Mirando el plato, ¡se dio cuenta de que no quedaban panqueques!
¡Los tres se habían comido todos y cada uno!
Sacudiendo la cabeza, se resignó a su destino e hizo una porción doble para más tarde.
—Oye Rayne, ¿te gustaría bajar al laboratorio con nosotros?
—preguntó Julian mientras se levantaba para lavar su plato.
—¡Oh, claro!
Tengo mucha curiosidad por saber cuáles son los hallazgos —dijo, feliz de haber sido invitada a bajar.

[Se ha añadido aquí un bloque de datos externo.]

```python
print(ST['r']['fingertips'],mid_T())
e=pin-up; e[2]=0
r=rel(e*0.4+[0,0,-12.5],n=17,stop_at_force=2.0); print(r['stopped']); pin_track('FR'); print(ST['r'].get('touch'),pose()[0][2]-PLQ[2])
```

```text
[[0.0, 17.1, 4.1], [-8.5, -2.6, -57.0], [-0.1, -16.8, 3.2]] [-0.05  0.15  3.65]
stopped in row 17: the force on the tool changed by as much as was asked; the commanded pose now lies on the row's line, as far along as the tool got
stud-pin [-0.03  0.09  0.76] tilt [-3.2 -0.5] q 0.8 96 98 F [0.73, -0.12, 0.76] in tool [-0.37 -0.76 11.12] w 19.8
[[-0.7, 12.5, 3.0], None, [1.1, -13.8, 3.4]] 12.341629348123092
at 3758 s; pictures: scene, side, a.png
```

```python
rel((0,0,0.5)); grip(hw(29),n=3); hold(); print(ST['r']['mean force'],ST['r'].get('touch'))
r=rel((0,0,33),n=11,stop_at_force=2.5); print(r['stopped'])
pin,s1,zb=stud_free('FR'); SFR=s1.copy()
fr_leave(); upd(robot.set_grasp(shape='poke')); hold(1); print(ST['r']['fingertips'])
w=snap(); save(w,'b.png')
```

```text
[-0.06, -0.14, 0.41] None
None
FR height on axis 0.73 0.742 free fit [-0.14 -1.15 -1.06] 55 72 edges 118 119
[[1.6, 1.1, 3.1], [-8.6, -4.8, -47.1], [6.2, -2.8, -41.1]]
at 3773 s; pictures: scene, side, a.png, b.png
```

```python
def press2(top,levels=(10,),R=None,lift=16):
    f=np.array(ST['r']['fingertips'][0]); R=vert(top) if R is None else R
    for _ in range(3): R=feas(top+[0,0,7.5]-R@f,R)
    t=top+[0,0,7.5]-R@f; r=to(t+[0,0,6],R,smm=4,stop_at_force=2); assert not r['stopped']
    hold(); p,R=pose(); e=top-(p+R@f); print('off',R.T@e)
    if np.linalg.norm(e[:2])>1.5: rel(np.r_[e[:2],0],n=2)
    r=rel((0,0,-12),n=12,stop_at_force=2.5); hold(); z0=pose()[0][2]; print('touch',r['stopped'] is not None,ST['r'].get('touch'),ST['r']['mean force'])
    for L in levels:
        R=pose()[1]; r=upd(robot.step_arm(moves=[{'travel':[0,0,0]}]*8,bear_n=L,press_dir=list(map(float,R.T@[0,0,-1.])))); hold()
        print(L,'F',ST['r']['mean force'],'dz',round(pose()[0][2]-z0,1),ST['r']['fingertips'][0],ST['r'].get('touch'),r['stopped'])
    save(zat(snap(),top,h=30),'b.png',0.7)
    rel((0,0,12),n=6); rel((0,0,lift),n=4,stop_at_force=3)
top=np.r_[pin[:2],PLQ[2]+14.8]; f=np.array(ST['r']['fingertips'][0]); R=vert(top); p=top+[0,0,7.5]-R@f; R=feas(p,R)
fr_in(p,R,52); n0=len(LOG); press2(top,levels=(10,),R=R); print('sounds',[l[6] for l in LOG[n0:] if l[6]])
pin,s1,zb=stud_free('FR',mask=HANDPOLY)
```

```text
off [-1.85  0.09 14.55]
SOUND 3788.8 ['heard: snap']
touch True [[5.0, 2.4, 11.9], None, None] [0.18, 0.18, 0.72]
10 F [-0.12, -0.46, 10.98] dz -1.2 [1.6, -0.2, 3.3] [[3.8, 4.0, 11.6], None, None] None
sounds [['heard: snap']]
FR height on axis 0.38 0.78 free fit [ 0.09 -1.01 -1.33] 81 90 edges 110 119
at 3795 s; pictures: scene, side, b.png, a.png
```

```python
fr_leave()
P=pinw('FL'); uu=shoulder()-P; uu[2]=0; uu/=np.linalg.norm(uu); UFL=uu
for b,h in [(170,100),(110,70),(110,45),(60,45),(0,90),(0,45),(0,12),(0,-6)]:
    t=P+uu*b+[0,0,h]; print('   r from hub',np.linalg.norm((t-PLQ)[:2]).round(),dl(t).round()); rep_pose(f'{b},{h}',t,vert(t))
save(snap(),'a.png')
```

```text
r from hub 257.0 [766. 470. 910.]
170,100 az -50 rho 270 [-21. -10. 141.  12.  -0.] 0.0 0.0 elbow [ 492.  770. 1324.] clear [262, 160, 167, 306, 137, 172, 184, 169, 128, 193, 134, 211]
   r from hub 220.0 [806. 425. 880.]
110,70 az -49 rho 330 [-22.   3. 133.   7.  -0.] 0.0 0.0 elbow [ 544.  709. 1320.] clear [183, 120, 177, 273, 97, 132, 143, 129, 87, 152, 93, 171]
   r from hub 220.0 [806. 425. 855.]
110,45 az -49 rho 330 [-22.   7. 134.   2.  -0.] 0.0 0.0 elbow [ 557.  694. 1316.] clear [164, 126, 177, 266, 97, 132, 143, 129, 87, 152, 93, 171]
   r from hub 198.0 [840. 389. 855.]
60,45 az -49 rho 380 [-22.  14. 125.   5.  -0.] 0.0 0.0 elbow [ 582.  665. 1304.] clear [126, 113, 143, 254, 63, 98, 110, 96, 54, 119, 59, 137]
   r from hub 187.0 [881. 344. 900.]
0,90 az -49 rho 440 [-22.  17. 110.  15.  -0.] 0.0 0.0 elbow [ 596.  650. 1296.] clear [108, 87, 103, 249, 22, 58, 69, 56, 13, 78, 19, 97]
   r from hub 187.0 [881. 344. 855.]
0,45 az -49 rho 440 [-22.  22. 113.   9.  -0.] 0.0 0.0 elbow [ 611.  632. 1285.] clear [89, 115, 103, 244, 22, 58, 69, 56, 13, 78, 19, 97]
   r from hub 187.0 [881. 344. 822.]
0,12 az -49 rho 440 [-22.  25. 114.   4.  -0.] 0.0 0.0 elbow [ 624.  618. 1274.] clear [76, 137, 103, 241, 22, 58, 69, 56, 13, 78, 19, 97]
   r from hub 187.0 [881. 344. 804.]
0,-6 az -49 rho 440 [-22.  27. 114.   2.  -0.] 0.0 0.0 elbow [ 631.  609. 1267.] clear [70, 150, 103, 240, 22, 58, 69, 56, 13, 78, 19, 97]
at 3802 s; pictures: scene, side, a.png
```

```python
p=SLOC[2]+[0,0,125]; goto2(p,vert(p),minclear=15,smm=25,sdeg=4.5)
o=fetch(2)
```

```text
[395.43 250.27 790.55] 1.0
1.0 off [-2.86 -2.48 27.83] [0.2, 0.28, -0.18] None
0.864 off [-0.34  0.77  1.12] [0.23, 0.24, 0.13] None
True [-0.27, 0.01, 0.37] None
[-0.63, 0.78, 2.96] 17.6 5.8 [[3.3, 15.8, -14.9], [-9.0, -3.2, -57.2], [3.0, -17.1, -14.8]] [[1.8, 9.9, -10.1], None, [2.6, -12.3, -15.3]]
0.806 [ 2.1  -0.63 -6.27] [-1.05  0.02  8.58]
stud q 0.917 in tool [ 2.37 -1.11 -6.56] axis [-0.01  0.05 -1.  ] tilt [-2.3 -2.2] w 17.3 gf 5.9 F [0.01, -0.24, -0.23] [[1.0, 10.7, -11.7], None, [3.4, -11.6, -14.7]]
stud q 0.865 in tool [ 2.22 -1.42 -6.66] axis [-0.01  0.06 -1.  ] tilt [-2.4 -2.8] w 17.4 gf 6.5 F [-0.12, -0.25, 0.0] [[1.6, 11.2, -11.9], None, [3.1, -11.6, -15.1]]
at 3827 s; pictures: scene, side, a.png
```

Esta sería su primera vez aventurándose en los niveles inferiores del búnker, y estaba emocionada de verlo.
Después de que Ian y Noah limpiaron, los cuatro partieron hacia el laboratorio en los pisos inferiores.
En su camino, pasaron por las armerías y salas de utilidad.
Rayne miraba emocionada a su alrededor, ansiosa por ver más de su diseño en carne y hueso.
Cuando llegaron al laboratorio, Rayne vio a Anna encorvada, mirando a través de un microscopio.
—Bueno, ¿algún descubrimiento?
—preguntó Ian.
Se acercó al lado de Anna y la observó mientras examinaba la muestra bajo el microscopio.
Sin apartar la mirada del microscopio, Anna respondió:
— Sí, básicamente he confirmado que esta es una sustancia sintética, lo que descarta una enfermedad natural.
Lo más probable es que sea algún tipo de droga, pero todavía no he identificado lo que la droga le hace al cuerpo.
Tampoco puedo aislar la sustancia del resto de la muestra de sangre debido a cómo se aloja directamente en las células sanguíneas.